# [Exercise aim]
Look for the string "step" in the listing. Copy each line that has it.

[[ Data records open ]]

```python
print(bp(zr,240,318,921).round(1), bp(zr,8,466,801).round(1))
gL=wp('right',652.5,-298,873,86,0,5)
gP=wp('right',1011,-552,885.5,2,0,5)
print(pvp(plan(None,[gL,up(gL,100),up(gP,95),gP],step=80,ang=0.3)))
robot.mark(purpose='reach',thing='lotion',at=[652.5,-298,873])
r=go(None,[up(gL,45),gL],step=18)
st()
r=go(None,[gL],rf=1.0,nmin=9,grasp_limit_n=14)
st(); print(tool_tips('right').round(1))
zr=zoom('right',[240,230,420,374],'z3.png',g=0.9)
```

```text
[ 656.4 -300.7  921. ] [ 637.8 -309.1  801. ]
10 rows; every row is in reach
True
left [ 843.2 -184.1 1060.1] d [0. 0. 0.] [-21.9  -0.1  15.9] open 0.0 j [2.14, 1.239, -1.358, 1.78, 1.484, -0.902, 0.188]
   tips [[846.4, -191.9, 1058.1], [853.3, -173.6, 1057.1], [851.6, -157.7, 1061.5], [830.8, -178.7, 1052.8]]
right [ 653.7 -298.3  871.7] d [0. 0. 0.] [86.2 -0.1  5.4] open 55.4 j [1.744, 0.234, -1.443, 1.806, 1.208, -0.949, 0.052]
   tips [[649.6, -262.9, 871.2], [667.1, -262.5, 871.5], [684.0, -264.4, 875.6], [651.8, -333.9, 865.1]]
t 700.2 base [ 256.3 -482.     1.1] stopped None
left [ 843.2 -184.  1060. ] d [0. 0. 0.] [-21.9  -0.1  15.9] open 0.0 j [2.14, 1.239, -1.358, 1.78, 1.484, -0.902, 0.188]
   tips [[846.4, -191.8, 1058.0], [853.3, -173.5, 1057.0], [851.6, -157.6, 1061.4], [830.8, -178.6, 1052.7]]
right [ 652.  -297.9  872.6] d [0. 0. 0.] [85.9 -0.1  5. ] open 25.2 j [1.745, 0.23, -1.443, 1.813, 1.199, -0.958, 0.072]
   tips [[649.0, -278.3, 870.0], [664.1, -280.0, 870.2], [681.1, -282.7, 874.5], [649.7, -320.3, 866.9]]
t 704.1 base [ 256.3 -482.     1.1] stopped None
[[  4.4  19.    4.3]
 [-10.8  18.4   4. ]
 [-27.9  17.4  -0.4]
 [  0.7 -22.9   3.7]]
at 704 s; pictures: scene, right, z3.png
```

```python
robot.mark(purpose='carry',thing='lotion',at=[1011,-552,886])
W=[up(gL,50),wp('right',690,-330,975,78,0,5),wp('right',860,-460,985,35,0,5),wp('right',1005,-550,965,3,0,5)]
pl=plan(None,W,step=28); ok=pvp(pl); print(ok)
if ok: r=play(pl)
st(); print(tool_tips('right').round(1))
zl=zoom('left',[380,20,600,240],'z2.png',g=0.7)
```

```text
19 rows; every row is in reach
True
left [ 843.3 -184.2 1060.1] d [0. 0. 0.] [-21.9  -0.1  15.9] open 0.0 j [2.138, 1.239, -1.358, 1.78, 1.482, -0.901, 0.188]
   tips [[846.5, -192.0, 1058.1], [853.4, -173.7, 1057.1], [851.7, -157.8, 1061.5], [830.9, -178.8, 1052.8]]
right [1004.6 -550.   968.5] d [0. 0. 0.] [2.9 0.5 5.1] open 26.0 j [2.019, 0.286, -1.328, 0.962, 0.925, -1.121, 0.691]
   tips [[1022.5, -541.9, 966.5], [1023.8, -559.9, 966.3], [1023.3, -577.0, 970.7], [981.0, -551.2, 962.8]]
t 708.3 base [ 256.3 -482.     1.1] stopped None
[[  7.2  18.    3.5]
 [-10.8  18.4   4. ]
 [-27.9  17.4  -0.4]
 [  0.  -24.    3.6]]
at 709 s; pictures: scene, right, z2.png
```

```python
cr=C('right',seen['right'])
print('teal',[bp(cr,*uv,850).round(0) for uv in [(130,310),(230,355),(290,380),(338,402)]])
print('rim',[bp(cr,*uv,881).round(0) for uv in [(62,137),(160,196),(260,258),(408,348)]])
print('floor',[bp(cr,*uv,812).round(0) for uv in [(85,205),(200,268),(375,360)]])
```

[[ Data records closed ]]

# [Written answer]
print(pvp(plan(None,[gL,up(gL,100),up(gP,95),gP],step=80,ang=0.3)))
r=go(None,[up(gL,45),gL],step=18)
pl=plan(None,W,step=28); ok=pvp(pl); print(ok)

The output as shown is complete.